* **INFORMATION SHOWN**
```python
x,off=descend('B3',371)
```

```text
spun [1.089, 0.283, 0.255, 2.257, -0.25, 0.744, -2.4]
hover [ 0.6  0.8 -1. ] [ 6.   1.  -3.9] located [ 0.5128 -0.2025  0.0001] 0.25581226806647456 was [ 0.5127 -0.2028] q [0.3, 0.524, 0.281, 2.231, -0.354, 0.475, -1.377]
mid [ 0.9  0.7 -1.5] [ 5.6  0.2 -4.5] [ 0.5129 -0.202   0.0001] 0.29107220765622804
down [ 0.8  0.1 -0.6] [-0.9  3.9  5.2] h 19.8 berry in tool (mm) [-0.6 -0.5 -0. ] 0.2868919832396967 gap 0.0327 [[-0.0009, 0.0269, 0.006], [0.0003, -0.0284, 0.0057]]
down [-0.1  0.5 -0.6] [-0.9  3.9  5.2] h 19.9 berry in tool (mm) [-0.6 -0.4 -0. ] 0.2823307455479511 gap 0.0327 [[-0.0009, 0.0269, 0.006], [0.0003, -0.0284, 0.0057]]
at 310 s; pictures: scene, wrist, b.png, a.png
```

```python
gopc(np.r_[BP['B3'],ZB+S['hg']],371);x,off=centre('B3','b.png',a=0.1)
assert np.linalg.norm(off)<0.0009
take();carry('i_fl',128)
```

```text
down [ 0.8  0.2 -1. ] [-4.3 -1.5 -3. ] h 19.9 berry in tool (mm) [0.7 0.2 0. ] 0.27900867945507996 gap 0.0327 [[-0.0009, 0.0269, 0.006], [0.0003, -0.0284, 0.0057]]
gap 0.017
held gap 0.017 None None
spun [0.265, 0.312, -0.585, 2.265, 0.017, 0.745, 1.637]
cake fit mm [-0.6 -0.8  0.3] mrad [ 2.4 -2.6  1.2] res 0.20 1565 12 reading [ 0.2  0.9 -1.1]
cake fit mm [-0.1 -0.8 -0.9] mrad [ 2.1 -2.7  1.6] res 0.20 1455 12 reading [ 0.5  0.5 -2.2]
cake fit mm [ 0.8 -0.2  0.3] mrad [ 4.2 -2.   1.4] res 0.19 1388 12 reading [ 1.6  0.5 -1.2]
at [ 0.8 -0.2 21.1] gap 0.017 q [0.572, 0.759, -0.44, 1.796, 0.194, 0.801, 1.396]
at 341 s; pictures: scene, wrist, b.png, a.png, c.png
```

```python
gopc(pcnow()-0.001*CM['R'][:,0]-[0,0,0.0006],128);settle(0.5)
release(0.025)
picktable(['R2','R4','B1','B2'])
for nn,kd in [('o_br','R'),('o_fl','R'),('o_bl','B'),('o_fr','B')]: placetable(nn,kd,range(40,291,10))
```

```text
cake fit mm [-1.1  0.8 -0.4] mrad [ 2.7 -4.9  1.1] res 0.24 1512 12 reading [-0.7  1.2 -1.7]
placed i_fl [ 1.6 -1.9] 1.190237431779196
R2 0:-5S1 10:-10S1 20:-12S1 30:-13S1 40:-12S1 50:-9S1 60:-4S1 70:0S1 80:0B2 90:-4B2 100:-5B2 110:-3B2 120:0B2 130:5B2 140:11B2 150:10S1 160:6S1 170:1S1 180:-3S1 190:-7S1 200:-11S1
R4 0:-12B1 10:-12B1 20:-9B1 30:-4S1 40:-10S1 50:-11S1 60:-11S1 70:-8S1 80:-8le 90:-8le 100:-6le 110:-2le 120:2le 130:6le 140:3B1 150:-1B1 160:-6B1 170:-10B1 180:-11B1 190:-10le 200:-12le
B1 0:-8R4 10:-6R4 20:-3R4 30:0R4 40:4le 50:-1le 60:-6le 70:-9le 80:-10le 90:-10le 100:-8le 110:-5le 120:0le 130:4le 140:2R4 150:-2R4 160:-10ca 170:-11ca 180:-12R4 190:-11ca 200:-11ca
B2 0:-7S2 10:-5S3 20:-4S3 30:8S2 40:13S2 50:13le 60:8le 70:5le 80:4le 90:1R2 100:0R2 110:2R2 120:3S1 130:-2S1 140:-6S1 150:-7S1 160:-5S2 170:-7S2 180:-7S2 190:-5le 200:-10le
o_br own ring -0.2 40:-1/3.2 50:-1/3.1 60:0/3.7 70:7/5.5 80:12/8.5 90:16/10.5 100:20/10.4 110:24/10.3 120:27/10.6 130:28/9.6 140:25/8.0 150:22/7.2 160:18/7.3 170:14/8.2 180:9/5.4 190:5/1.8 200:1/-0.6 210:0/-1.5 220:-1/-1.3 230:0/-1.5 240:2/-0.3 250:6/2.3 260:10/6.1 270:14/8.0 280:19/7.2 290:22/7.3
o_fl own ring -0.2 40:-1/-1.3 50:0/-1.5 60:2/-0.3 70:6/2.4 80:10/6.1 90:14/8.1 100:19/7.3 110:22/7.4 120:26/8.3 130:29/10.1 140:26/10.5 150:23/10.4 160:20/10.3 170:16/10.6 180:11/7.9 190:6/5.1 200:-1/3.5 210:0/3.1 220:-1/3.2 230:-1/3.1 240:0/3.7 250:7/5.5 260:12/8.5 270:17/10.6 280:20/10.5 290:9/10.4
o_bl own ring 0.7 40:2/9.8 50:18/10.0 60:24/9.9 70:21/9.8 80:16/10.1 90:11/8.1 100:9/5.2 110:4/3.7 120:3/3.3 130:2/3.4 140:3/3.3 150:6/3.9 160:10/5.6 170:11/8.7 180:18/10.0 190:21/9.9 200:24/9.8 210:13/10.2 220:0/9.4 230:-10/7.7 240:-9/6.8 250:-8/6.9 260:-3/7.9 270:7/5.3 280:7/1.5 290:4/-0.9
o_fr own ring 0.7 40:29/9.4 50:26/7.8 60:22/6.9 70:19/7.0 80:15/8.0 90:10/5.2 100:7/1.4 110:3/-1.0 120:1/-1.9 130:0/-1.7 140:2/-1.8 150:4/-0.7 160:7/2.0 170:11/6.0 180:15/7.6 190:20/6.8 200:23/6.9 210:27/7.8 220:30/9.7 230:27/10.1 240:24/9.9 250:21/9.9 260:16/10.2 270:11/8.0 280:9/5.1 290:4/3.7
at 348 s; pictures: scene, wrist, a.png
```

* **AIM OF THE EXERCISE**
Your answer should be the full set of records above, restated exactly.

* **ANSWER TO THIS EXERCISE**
```python
x,off=descend('B3',371)
```

```text
spun [1.089, 0.283, 0.255, 2.257, -0.25, 0.744, -2.4]
hover [ 0.6  0.8 -1. ] [ 6.   1.  -3.9] located [ 0.5128 -0.2025  0.0001] 0.25581226806647456 was [ 0.5127 -0.2028] q [0.3, 0.524, 0.281, 2.231, -0.354, 0.475, -1.377]
mid [ 0.9  0.7 -1.5] [ 5.6  0.2 -4.5] [ 0.5129 -0.202   0.0001] 0.29107220765622804
down [ 0.8  0.1 -0.6] [-0.9  3.9  5.2] h 19.8 berry in tool (mm) [-0.6 -0.5 -0. ] 0.2868919832396967 gap 0.0327 [[-0.0009, 0.0269, 0.006], [0.0003, -0.0284, 0.0057]]
down [-0.1  0.5 -0.6] [-0.9  3.9  5.2] h 19.9 berry in tool (mm) [-0.6 -0.4 -0. ] 0.2823307455479511 gap 0.0327 [[-0.0009, 0.0269, 0.006], [0.0003, -0.0284, 0.0057]]
at 310 s; pictures: scene, wrist, b.png, a.png
```

```python
gopc(np.r_[BP['B3'],ZB+S['hg']],371);x,off=centre('B3','b.png',a=0.1)
assert np.linalg.norm(off)<0.0009
take();carry('i_fl',128)
```

```text
down [ 0.8  0.2 -1. ] [-4.3 -1.5 -3. ] h 19.9 berry in tool (mm) [0.7 0.2 0. ] 0.27900867945507996 gap 0.0327 [[-0.0009, 0.0269, 0.006], [0.0003, -0.0284, 0.0057]]
gap 0.017
held gap 0.017 None None
spun [0.265, 0.312, -0.585, 2.265, 0.017, 0.745, 1.637]
cake fit mm [-0.6 -0.8  0.3] mrad [ 2.4 -2.6  1.2] res 0.20 1565 12 reading [ 0.2  0.9 -1.1]
cake fit mm [-0.1 -0.8 -0.9] mrad [ 2.1 -2.7  1.6] res 0.20 1455 12 reading [ 0.5  0.5 -2.2]
cake fit mm [ 0.8 -0.2  0.3] mrad [ 4.2 -2.   1.4] res 0.19 1388 12 reading [ 1.6  0.5 -1.2]
at [ 0.8 -0.2 21.1] gap 0.017 q [0.572, 0.759, -0.44, 1.796, 0.194, 0.801, 1.396]
at 341 s; pictures: scene, wrist, b.png, a.png, c.png
```

```python
gopc(pcnow()-0.001*CM['R'][:,0]-[0,0,0.0006],128);settle(0.5)
release(0.025)
picktable(['R2','R4','B1','B2'])
for nn,kd in [('o_br','R'),('o_fl','R'),('o_bl','B'),('o_fr','B')]: placetable(nn,kd,range(40,291,10))
```

```text
cake fit mm [-1.1  0.8 -0.4] mrad [ 2.7 -4.9  1.1] res 0.24 1512 12 reading [-0.7  1.2 -1.7]
placed i_fl [ 1.6 -1.9] 1.190237431779196
R2 0:-5S1 10:-10S1 20:-12S1 30:-13S1 40:-12S1 50:-9S1 60:-4S1 70:0S1 80:0B2 90:-4B2 100:-5B2 110:-3B2 120:0B2 130:5B2 140:11B2 150:10S1 160:6S1 170:1S1 180:-3S1 190:-7S1 200:-11S1
R4 0:-12B1 10:-12B1 20:-9B1 30:-4S1 40:-10S1 50:-11S1 60:-11S1 70:-8S1 80:-8le 90:-8le 100:-6le 110:-2le 120:2le 130:6le 140:3B1 150:-1B1 160:-6B1 170:-10B1 180:-11B1 190:-10le 200:-12le
B1 0:-8R4 10:-6R4 20:-3R4 30:0R4 40:4le 50:-1le 60:-6le 70:-9le 80:-10le 90:-10le 100:-8le 110:-5le 120:0le 130:4le 140:2R4 150:-2R4 160:-10ca 170:-11ca 180:-12R4 190:-11ca 200:-11ca
B2 0:-7S2 10:-5S3 20:-4S3 30:8S2 40:13S2 50:13le 60:8le 70:5le 80:4le 90:1R2 100:0R2 110:2R2 120:3S1 130:-2S1 140:-6S1 150:-7S1 160:-5S2 170:-7S2 180:-7S2 190:-5le 200:-10le
o_br own ring -0.2 40:-1/3.2 50:-1/3.1 60:0/3.7 70:7/5.5 80:12/8.5 90:16/10.5 100:20/10.4 110:24/10.3 120:27/10.6 130:28/9.6 140:25/8.0 150:22/7.2 160:18/7.3 170:14/8.2 180:9/5.4 190:5/1.8 200:1/-0.6 210:0/-1.5 220:-1/-1.3 230:0/-1.5 240:2/-0.3 250:6/2.3 260:10/6.1 270:14/8.0 280:19/7.2 290:22/7.3
o_fl own ring -0.2 40:-1/-1.3 50:0/-1.5 60:2/-0.3 70:6/2.4 80:10/6.1 90:14/8.1 100:19/7.3 110:22/7.4 120:26/8.3 130:29/10.1 140:26/10.5 150:23/10.4 160:20/10.3 170:16/10.6 180:11/7.9 190:6/5.1 200:-1/3.5 210:0/3.1 220:-1/3.2 230:-1/3.1 240:0/3.7 250:7/5.5 260:12/8.5 270:17/10.6 280:20/10.5 290:9/10.4
o_bl own ring 0.7 40:2/9.8 50:18/10.0 60:24/9.9 70:21/9.8 80:16/10.1 90:11/8.1 100:9/5.2 110:4/3.7 120:3/3.3 130:2/3.4 140:3/3.3 150:6/3.9 160:10/5.6 170:11/8.7 180:18/10.0 190:21/9.9 200:24/9.8 210:13/10.2 220:0/9.4 230:-10/7.7 240:-9/6.8 250:-8/6.9 260:-3/7.9 270:7/5.3 280:7/1.5 290:4/-0.9
o_fr own ring 0.7 40:29/9.4 50:26/7.8 60:22/6.9 70:19/7.0 80:15/8.0 90:10/5.2 100:7/1.4 110:3/-1.0 120:1/-1.9 130:0/-1.7 140:2/-1.8 150:4/-0.7 160:7/2.0 170:11/6.0 180:15/7.6 190:20/6.8 200:23/6.9 210:27/7.8 220:30/9.7 230:27/10.1 240:24/9.9 250:21/9.9 260:16/10.2 270:11/8.0 280:9/5.1 290:4/3.7
at 348 s; pictures: scene, wrist, a.png
```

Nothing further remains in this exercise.